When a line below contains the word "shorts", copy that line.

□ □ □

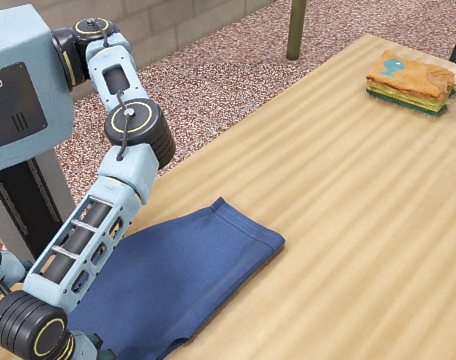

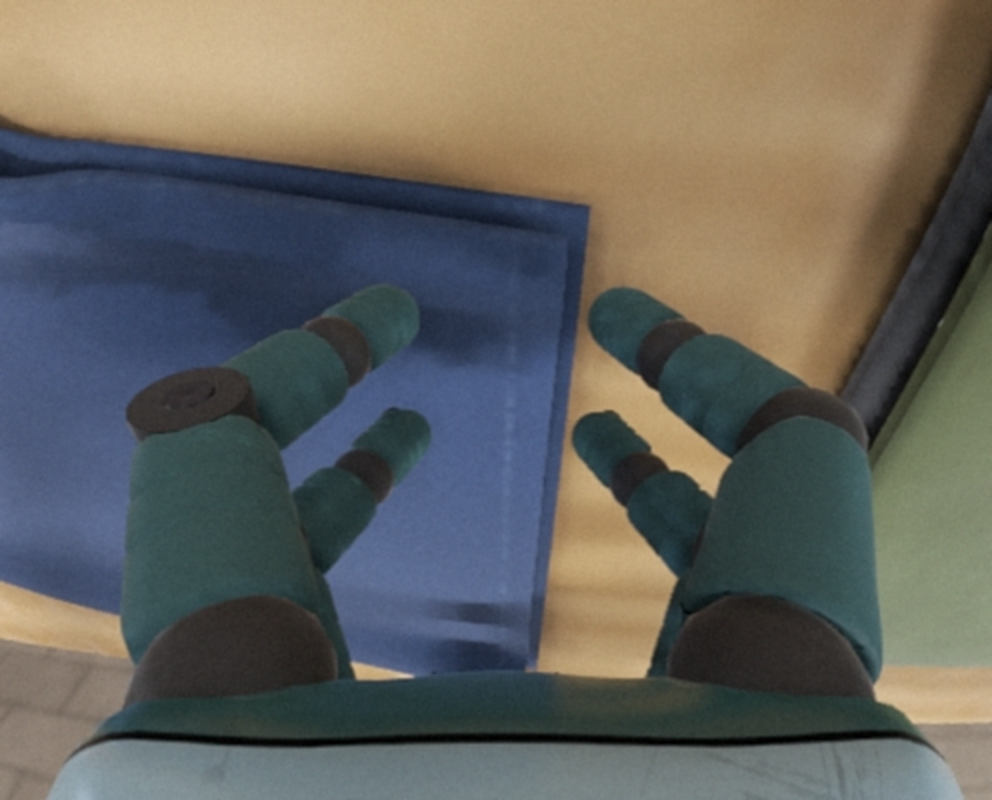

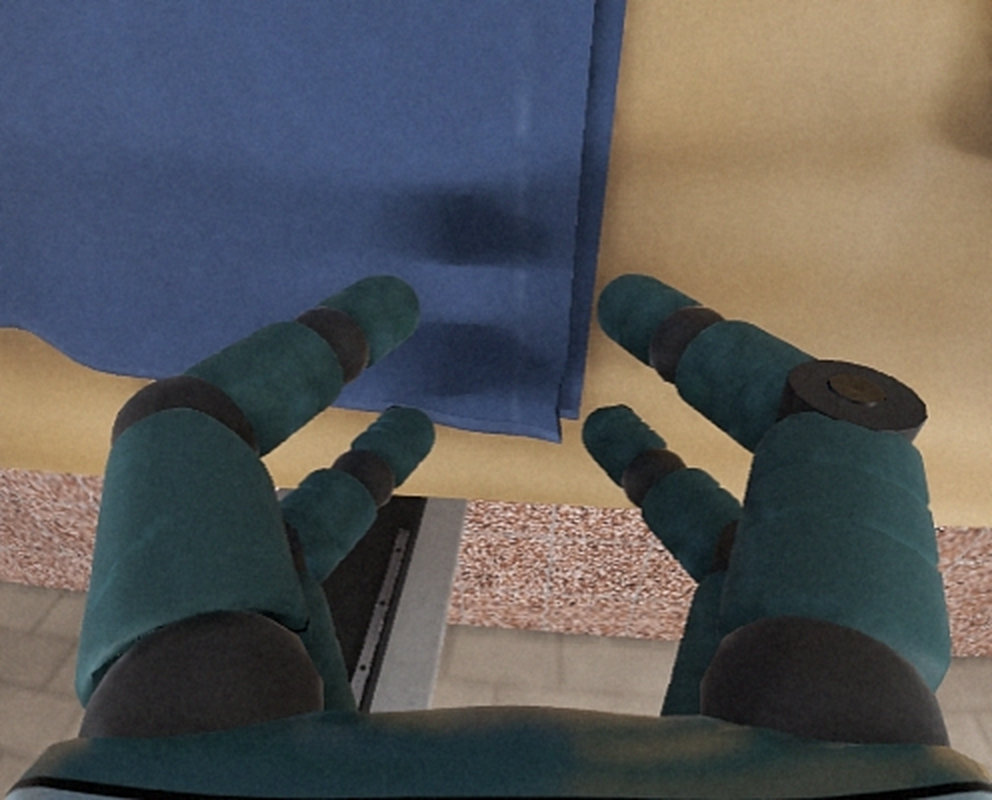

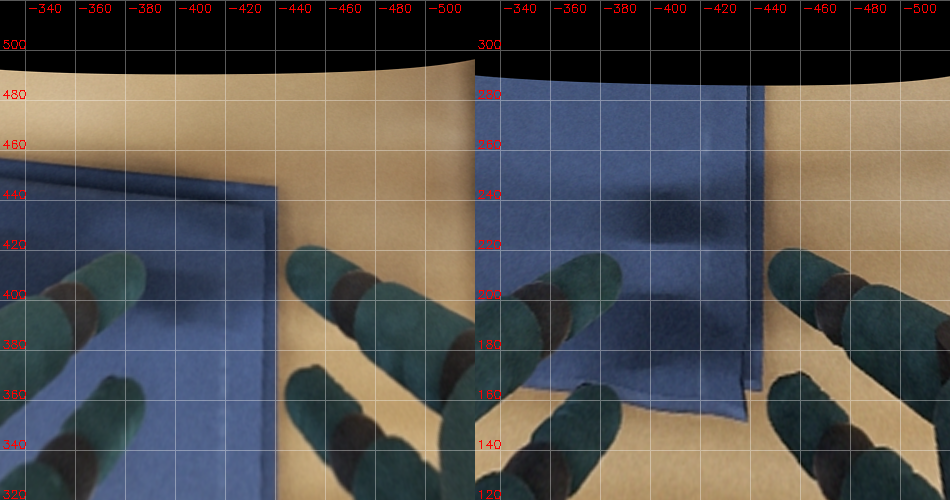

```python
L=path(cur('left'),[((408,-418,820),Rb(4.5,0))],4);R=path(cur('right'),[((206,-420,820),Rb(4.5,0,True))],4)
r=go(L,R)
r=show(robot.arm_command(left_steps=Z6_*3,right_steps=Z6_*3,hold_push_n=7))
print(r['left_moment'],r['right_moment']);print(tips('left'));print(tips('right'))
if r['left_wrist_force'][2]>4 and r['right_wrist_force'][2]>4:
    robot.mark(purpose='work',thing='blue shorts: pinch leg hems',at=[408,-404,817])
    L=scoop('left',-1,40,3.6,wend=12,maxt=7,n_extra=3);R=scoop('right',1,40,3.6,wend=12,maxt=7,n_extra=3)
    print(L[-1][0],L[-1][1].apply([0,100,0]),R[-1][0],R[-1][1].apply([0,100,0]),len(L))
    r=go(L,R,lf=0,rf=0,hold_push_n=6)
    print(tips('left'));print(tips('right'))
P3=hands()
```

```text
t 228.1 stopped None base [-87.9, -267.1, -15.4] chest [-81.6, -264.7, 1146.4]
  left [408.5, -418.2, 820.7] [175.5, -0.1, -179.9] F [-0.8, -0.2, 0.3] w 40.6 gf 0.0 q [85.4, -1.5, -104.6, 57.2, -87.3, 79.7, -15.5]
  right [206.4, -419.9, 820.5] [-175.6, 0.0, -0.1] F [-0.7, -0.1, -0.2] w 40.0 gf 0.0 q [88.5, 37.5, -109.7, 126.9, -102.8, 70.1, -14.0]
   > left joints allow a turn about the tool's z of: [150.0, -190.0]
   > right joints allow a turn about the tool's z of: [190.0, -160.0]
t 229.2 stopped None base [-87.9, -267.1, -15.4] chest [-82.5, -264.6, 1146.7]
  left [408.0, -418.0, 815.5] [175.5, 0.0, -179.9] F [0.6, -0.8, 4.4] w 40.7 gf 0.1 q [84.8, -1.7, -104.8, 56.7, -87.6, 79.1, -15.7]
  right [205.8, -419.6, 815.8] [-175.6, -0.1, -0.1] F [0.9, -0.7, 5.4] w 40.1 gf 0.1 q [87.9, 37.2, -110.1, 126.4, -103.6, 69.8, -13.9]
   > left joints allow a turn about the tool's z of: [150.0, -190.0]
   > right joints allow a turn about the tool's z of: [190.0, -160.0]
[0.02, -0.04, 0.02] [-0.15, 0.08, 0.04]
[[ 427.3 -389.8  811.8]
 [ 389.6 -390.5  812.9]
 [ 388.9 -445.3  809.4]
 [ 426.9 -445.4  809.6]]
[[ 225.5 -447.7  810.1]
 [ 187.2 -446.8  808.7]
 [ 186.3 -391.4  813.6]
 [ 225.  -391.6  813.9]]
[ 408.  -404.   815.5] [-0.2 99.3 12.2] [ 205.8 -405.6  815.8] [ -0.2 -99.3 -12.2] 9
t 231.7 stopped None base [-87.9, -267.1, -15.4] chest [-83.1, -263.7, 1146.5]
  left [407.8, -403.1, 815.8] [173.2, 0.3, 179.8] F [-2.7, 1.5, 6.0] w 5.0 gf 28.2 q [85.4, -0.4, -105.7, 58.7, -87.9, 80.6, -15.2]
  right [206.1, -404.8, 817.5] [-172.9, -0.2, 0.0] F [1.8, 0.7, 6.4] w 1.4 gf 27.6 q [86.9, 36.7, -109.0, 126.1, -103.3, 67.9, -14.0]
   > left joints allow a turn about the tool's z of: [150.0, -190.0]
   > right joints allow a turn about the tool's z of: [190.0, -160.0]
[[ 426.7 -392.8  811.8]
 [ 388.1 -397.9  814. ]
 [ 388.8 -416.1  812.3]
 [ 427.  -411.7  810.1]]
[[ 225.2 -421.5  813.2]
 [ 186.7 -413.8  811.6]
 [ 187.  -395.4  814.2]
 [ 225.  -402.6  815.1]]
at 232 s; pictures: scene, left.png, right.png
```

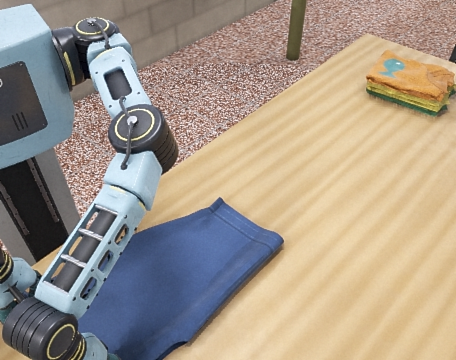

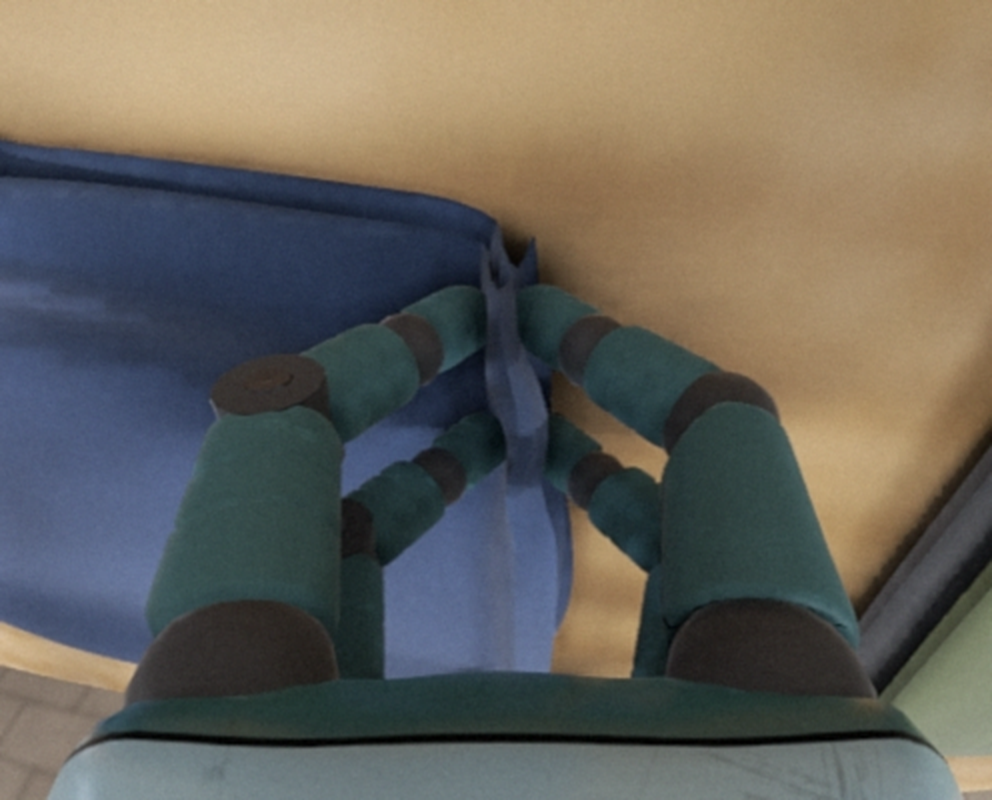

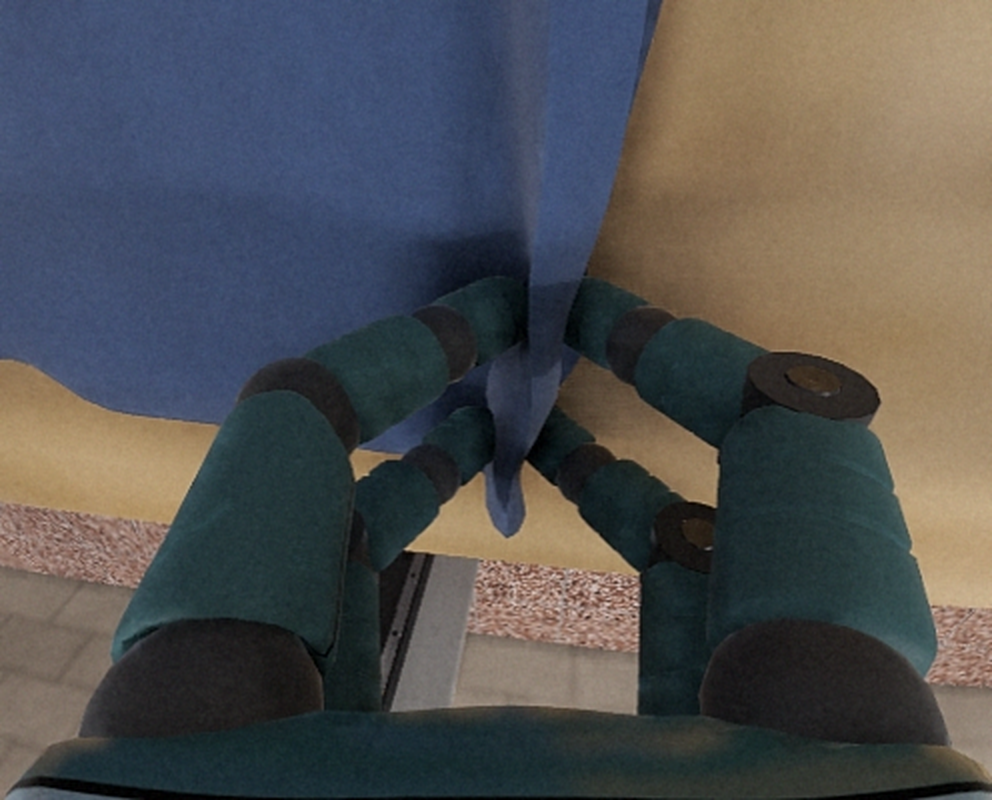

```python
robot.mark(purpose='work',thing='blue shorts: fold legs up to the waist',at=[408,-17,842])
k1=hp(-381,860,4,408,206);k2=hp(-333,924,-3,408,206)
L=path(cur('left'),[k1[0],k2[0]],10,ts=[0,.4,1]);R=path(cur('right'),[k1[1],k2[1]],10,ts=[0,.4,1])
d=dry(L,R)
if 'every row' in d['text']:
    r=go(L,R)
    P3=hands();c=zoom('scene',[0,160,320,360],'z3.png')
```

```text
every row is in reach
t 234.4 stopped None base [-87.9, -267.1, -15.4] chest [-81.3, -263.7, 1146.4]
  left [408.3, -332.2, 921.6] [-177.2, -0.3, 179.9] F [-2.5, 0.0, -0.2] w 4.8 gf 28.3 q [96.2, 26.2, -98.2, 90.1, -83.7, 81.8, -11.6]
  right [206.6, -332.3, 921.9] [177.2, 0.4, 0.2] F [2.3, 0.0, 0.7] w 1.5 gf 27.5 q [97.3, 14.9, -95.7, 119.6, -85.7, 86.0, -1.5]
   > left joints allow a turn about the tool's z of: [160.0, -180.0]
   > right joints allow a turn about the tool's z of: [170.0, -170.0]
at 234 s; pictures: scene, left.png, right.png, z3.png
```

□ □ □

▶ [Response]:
    robot.mark(purpose='work',thing='blue shorts: pinch leg hems',at=[408,-404,817])
robot.mark(purpose='work',thing='blue shorts: fold legs up to the waist',at=[408,-17,842])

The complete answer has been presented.